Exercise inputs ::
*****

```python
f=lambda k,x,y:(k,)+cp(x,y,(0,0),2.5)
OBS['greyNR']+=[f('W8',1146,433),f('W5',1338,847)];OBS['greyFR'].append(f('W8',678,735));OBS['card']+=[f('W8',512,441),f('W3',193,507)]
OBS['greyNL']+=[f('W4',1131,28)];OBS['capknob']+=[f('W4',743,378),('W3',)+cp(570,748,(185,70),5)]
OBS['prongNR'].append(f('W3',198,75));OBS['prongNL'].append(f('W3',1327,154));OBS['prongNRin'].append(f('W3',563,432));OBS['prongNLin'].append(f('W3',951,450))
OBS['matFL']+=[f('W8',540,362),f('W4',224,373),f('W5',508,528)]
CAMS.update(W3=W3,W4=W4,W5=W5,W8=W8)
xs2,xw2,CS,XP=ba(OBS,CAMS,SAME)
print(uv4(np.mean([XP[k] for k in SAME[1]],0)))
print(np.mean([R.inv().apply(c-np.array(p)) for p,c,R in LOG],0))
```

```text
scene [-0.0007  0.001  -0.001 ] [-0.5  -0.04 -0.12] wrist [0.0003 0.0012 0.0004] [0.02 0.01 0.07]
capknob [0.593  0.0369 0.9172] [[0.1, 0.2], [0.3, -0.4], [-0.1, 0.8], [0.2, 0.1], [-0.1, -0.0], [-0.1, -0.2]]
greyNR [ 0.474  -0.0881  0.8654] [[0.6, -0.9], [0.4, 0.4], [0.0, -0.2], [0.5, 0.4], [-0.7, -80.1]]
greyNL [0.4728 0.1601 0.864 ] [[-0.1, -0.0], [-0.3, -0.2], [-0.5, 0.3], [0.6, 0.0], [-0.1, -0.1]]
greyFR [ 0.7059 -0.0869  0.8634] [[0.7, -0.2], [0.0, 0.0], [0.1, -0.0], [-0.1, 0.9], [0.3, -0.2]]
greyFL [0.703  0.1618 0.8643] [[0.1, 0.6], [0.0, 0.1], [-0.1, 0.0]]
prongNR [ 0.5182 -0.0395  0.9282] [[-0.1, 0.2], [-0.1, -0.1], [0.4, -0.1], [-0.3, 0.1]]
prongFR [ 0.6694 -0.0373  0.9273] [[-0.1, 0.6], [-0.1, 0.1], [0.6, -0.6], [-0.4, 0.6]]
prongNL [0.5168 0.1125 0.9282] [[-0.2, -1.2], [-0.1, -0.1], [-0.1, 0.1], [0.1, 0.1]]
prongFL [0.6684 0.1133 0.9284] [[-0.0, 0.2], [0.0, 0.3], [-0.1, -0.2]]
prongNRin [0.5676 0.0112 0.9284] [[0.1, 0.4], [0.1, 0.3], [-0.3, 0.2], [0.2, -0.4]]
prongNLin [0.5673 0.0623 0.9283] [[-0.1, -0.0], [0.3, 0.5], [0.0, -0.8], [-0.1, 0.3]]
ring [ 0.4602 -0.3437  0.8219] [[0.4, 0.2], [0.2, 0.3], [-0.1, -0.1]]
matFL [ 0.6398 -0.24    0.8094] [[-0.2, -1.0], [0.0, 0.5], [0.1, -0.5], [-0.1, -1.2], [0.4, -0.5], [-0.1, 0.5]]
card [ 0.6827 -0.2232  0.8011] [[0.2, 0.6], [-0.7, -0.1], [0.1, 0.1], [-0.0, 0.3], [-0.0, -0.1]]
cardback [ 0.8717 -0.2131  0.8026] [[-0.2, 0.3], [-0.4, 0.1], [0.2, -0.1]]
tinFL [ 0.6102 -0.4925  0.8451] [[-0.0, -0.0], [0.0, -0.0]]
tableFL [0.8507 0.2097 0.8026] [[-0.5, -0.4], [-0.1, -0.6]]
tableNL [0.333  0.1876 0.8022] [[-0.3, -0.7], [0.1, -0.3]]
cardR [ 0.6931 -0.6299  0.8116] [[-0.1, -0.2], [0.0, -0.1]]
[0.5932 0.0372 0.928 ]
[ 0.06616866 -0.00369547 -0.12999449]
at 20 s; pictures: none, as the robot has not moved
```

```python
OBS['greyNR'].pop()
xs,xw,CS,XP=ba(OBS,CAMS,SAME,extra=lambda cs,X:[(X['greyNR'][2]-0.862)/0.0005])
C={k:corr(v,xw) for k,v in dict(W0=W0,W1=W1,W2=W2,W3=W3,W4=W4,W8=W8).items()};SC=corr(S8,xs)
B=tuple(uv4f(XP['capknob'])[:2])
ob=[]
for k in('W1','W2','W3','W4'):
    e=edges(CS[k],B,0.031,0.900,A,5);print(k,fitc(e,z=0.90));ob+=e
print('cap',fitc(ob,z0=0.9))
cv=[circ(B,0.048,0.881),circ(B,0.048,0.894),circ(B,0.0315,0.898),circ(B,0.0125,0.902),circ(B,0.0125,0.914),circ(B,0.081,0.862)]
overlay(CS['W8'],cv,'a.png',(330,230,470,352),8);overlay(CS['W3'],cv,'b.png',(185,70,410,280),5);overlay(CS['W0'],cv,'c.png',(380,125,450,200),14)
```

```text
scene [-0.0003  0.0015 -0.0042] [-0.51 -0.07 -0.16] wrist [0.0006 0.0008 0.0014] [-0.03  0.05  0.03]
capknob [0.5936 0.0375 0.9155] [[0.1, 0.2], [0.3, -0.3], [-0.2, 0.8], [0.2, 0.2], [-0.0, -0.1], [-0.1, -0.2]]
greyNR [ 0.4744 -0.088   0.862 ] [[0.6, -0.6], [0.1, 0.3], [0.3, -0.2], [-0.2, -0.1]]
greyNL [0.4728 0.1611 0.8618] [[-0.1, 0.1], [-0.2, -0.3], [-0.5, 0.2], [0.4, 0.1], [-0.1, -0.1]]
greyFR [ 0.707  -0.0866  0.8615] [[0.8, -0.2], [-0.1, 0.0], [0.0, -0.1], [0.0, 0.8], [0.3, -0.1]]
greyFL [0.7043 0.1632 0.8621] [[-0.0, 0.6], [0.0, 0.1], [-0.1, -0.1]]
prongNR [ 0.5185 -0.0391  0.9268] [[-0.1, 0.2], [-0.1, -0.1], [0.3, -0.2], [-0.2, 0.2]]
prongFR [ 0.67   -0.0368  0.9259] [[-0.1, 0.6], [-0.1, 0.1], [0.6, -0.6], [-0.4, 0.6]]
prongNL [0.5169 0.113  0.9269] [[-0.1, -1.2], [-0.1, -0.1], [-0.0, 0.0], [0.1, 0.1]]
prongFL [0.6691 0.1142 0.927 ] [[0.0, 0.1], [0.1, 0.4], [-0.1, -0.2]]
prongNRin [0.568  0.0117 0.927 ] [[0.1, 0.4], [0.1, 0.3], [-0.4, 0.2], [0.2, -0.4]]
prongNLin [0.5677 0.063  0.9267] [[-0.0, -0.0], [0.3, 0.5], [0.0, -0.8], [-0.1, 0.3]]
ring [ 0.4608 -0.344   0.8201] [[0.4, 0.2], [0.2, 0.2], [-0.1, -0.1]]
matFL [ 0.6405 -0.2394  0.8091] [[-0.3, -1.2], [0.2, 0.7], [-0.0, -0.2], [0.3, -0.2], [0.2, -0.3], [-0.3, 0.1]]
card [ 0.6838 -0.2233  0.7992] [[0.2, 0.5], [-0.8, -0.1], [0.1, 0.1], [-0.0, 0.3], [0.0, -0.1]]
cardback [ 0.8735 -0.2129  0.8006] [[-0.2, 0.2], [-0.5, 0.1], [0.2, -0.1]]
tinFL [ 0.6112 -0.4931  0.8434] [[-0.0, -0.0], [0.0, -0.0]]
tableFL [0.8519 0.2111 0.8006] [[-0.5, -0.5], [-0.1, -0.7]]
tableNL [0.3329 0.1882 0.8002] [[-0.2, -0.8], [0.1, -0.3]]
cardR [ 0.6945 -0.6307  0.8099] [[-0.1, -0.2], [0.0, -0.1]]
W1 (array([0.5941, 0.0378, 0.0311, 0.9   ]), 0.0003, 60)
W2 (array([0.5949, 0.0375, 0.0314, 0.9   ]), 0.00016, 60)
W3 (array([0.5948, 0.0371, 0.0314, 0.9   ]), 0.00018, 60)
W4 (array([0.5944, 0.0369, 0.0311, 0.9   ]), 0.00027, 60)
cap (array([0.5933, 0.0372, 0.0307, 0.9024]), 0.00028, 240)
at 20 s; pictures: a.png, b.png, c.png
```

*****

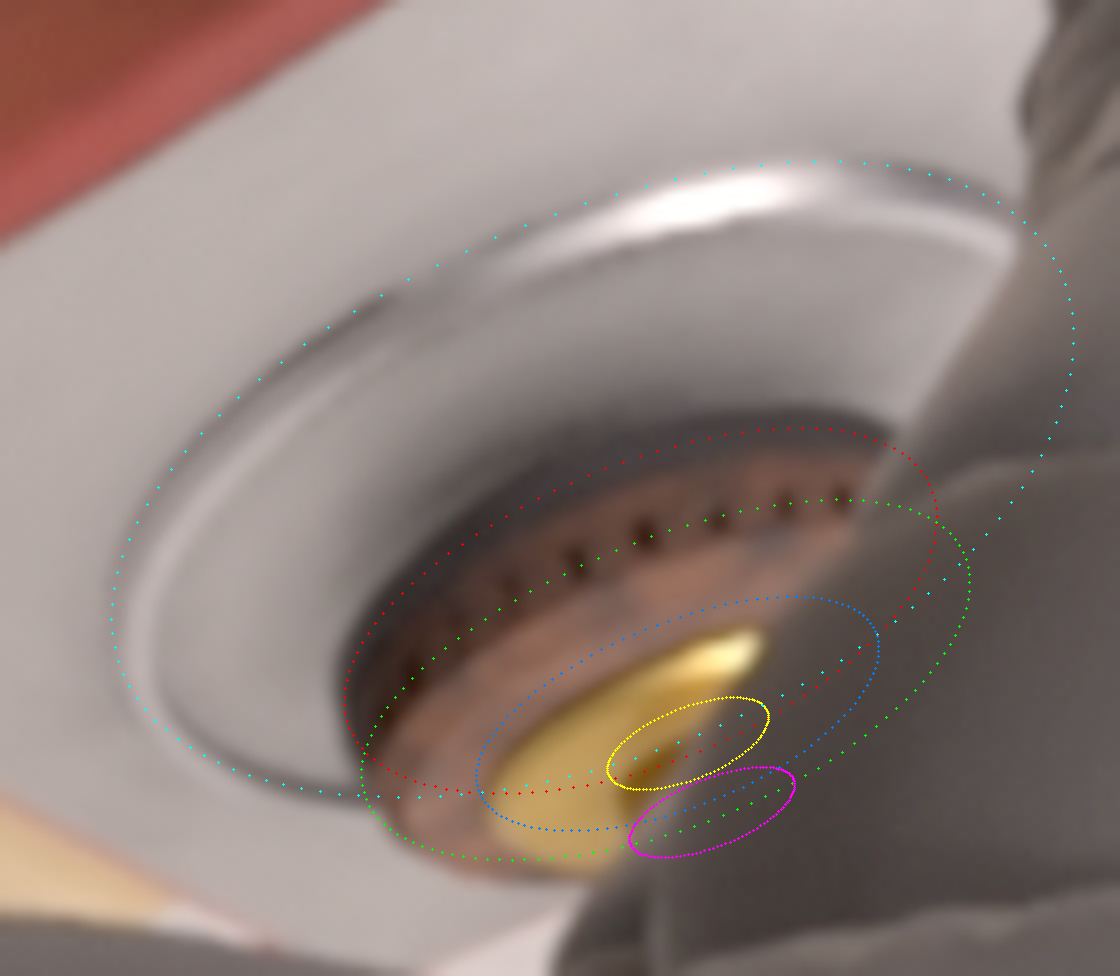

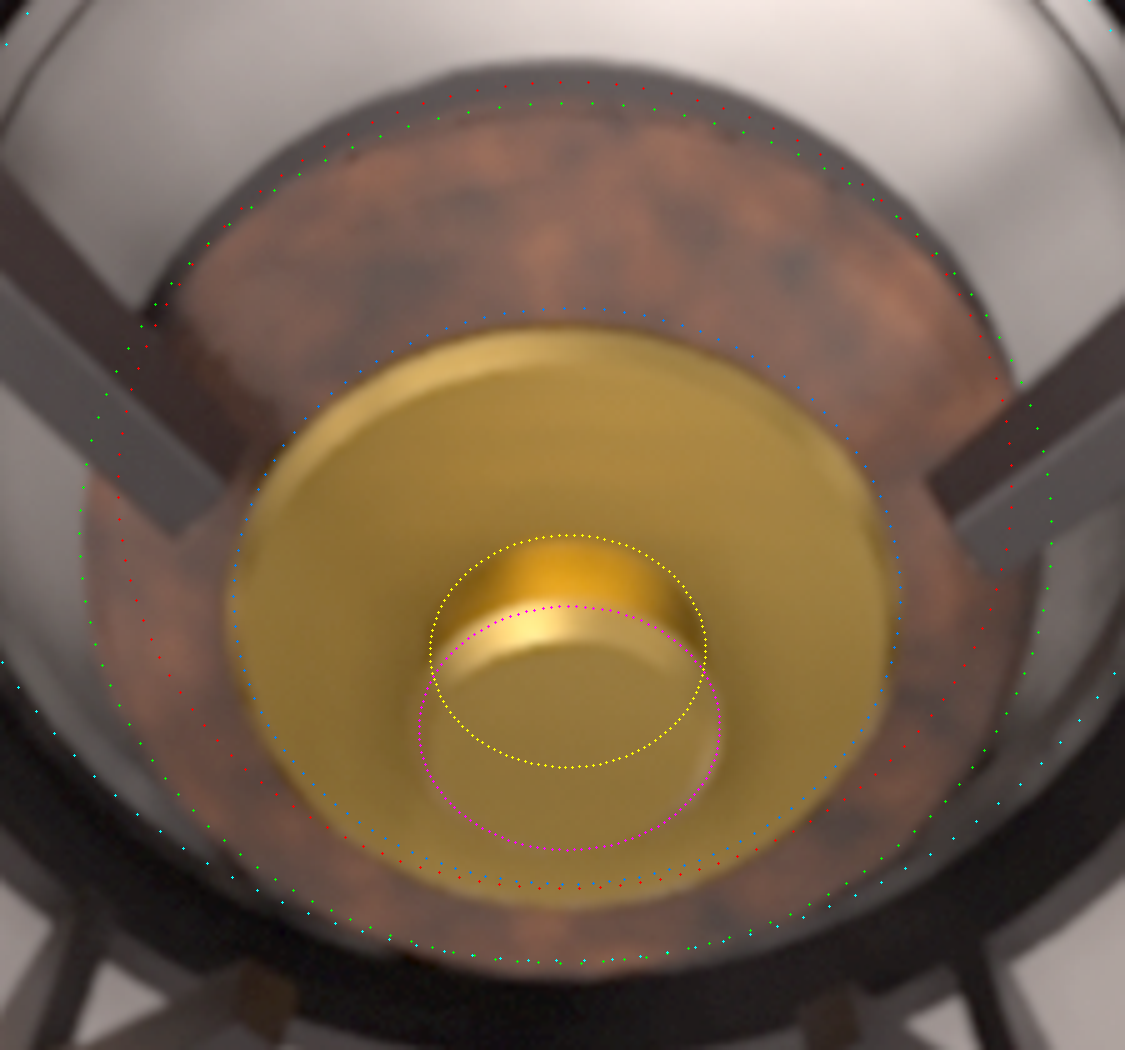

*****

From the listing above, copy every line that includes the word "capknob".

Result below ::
OBS['greyNL']+=[f('W4',1131,28)];OBS['capknob']+=[f('W4',743,378),('W3',)+cp(570,748,(185,70),5)]
capknob [0.593  0.0369 0.9172] [[0.1, 0.2], [0.3, -0.4], [-0.1, 0.8], [0.2, 0.1], [-0.1, -0.0], [-0.1, -0.2]]
B=tuple(uv4f(XP['capknob'])[:2])
capknob [0.5936 0.0375 0.9155] [[0.1, 0.2], [0.3, -0.3], [-0.2, 0.8], [0.2, 0.2], [-0.0, -0.1], [-0.1, -0.2]]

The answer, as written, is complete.